Als kleine Anerkennung würde ich mir auch eine Feuerwehrrente wünschen, wie sie andere Bundesländer haben,

(Beifall bei der SPD)

gerne erweitert auf das THW und die Rettungsdienste. Inzwischen haben Sie wenigstens meinem Berichtsantrag zugestimmt. Na also, es wird schon. Wir sind auf einem guten Weg.

Bei unserer Anhörung im Innenausschuss im Frühjahr hat sich auch herausgestellt, dass die Feuerwehr Schwierigkeiten bei der Mitgliederwerbung und bei der Digitalisierung hat. Dies haben uns die Sachverständigen berichtet. Wir haben dazu dann einige Anträge eingebracht, um die Situation zu verbessern. Wir brau

chen zum Beispiel Konzepte, um gezielt Migranten für die Arbeit bei der Freiwilligen Feuerwehr zu gewinnen. Wir brauchen auch ein Konzept zur Frauenförderung. Viel mehr digitale Fort- und Weiterbildungsangebote sind notwendig. Leider haben Sie alle Anträge der demokratischen Opposition einfach abgelehnt, anstatt gemeinsam mit uns zu überlegen, was man verbessern kann. Bei einem so wichtigen Thema, das Sie selbst heute für die Aktuelle Stunde vorgeschlagen haben, sollte man die Parteibrille auch einmal abnehmen können.

(Beifall bei der SPD)

Ich freue mich, dass der Innenminister inzwischen endlich die Novelle des Rettungsdienstgesetzes vorgelegt hat. Dies ist deshalb so wichtig, weil für uns als SPD klar ist: Hier darf es keine Privatisierungen geben. Der Europäische Gerichtshof hat geurteilt, Ausschreibungen seien nicht nötig. Hier geht es jedoch um Gesundheitsschutz und Gefahrenabwehr. Das darf nicht auf dem Altar der Marktradikalität geopfert werden. Wir wollen, dass es flächendeckend Sanitäter gibt und nicht nur dort, wo viele und reiche Menschen leben. Wir können stolz auf unsere tragenden Säulen sein. Deswegen müssen wir alles tun, um sie zu erhalten.

(Beifall bei der SPD)

Wir haben bei der Feuerwehr, dem THW und den Rettungsdiensten hervorragende Strukturen, die unsere Bevölkerung schützen. Hier darf nichts privatisiert werden. Die Staatsregierung ist aber aufgefordert, eine flächendeckend hochwertige Infrastruktur vorzuhalten. Die Zahl der Notfälle, bei denen die 12-Minuten-Frist nicht eingehalten wird, hat sich von 2010 bis 2019 fast verdoppelt, von 51.900 auf 98.900. Dies hat eine Schriftliche Anfrage von meiner Kollegin Inge Aures und mir ergeben. Gerade im ländlichen Raum ist oft ein geringer Versorgungsgrad festzustellen, zum Beispiel in Weibersbrunn in Unterfranken, wo bei über 30 % der Einsätze die 12-Minuten-Frist überschritten wird. Wir brauchen dort auch einen Ausbau der Telemedizin. Ich bin gespannt, wie sich die ersten Projekte entwickeln.

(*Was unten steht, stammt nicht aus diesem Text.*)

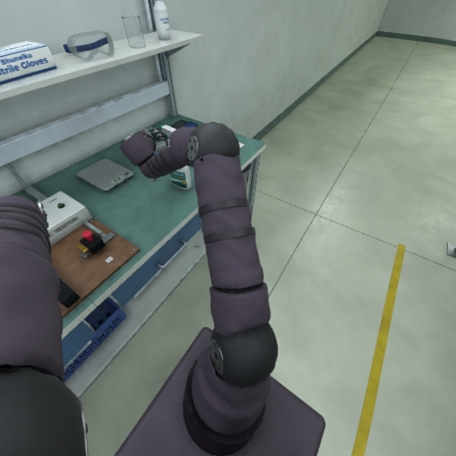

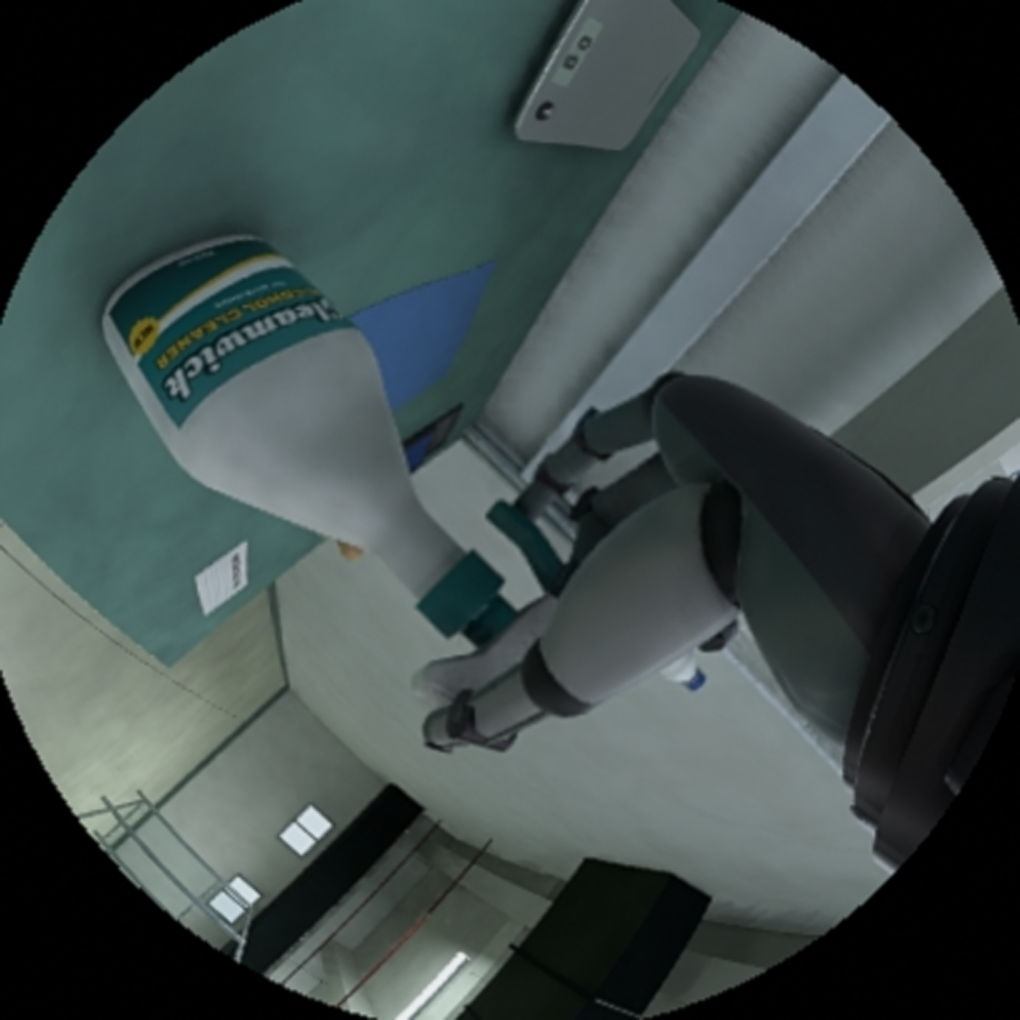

Sie sehen also, Dank ist gut und richtig, weil unsere Helferinnen und Helfer täglich großartige Arbeit für Bayern leisten. Dank alleine reicht aber nicht.

(Beifall bei der SPD)

Die Staatsregierung muss ihre Hausaufgaben machen und kräftig investieren, damit wir in Zukunft gut aufgestellt sind. Wir müssen massiv Geld in Digitalisierung –

Herr Abgeordneter, denken Sie an Ihre Redezeit!

– und Mitgliederwerbung stecken, aber auch die Infrastruktur im ländlichen Raum deutlich verbessern.

(Beifall bei der SPD)

Nächster Redner ist Herr Kollege Alexander Muthmann von der FDP-Fraktion.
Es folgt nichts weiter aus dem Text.